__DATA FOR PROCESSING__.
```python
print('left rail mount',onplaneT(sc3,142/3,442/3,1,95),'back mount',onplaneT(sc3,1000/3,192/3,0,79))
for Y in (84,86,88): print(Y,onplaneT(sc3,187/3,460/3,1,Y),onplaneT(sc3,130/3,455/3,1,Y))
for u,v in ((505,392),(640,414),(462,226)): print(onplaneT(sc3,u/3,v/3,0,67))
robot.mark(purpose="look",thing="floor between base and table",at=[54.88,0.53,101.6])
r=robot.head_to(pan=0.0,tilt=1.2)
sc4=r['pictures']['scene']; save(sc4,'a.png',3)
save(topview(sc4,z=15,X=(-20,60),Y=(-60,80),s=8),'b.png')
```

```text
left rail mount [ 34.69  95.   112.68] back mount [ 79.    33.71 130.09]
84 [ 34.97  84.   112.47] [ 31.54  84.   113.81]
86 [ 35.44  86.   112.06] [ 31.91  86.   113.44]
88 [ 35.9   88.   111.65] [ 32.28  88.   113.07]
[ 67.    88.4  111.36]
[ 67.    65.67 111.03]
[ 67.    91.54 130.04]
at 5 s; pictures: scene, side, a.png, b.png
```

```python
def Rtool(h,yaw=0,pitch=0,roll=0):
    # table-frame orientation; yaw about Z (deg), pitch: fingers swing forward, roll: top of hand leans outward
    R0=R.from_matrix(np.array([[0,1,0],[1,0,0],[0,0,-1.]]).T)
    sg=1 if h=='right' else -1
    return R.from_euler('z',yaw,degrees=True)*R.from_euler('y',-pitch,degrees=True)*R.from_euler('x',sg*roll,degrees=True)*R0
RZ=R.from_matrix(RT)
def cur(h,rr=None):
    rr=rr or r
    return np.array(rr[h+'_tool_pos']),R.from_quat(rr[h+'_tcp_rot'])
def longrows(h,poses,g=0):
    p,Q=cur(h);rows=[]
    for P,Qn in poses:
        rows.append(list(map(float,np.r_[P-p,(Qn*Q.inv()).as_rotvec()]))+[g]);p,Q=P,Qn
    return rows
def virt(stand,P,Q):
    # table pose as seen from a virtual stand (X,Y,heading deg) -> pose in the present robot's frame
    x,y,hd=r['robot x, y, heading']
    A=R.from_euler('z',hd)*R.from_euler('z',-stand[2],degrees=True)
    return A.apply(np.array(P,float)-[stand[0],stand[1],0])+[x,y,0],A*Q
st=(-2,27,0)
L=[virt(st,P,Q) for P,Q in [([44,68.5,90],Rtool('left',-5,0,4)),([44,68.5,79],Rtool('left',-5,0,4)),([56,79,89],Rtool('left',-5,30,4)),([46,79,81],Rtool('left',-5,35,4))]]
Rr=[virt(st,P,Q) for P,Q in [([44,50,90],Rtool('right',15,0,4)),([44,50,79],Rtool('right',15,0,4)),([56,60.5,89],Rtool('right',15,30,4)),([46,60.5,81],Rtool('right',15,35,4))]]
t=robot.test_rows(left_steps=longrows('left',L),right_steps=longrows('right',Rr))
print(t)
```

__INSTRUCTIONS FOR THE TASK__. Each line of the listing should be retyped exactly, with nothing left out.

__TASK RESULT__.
```python
print('left rail mount',onplaneT(sc3,142/3,442/3,1,95),'back mount',onplaneT(sc3,1000/3,192/3,0,79))
for Y in (84,86,88): print(Y,onplaneT(sc3,187/3,460/3,1,Y),onplaneT(sc3,130/3,455/3,1,Y))
for u,v in ((505,392),(640,414),(462,226)): print(onplaneT(sc3,u/3,v/3,0,67))
robot.mark(purpose="look",thing="floor between base and table",at=[54.88,0.53,101.6])
r=robot.head_to(pan=0.0,tilt=1.2)
sc4=r['pictures']['scene']; save(sc4,'a.png',3)
save(topview(sc4,z=15,X=(-20,60),Y=(-60,80),s=8),'b.png')
```

```text
left rail mount [ 34.69  95.   112.68] back mount [ 79.    33.71 130.09]
84 [ 34.97  84.   112.47] [ 31.54  84.   113.81]
86 [ 35.44  86.   112.06] [ 31.91  86.   113.44]
88 [ 35.9   88.   111.65] [ 32.28  88.   113.07]
[ 67.    88.4  111.36]
[ 67.    65.67 111.03]
[ 67.    91.54 130.04]
at 5 s; pictures: scene, side, a.png, b.png
```

```python
def Rtool(h,yaw=0,pitch=0,roll=0):
    # table-frame orientation; yaw about Z (deg), pitch: fingers swing forward, roll: top of hand leans outward
    R0=R.from_matrix(np.array([[0,1,0],[1,0,0],[0,0,-1.]]).T)
    sg=1 if h=='right' else -1
    return R.from_euler('z',yaw,degrees=True)*R.from_euler('y',-pitch,degrees=True)*R.from_euler('x',sg*roll,degrees=True)*R0
RZ=R.from_matrix(RT)
def cur(h,rr=None):
    rr=rr or r
    return np.array(rr[h+'_tool_pos']),R.from_quat(rr[h+'_tcp_rot'])
def longrows(h,poses,g=0):
    p,Q=cur(h);rows=[]
    for P,Qn in poses:
        rows.append(list(map(float,np.r_[P-p,(Qn*Q.inv()).as_rotvec()]))+[g]);p,Q=P,Qn
    return rows
def virt(stand,P,Q):
    # table pose as seen from a virtual stand (X,Y,heading deg) -> pose in the present robot's frame
    x,y,hd=r['robot x, y, heading']
    A=R.from_euler('z',hd)*R.from_euler('z',-stand[2],degrees=True)
    return A.apply(np.array(P,float)-[stand[0],stand[1],0])+[x,y,0],A*Q
st=(-2,27,0)
L=[virt(st,P,Q) for P,Q in [([44,68.5,90],Rtool('left',-5,0,4)),([44,68.5,79],Rtool('left',-5,0,4)),([56,79,89],Rtool('left',-5,30,4)),([46,79,81],Rtool('left',-5,35,4))]]
Rr=[virt(st,P,Q) for P,Q in [([44,50,90],Rtool('right',15,0,4)),([44,50,79],Rtool('right',15,0,4)),([56,60.5,89],Rtool('right',15,30,4)),([46,60.5,81],Rtool('right',15,35,4))]]
t=robot.test_rows(left_steps=longrows('left',L),right_steps=longrows('right',Rr))
print(t)
```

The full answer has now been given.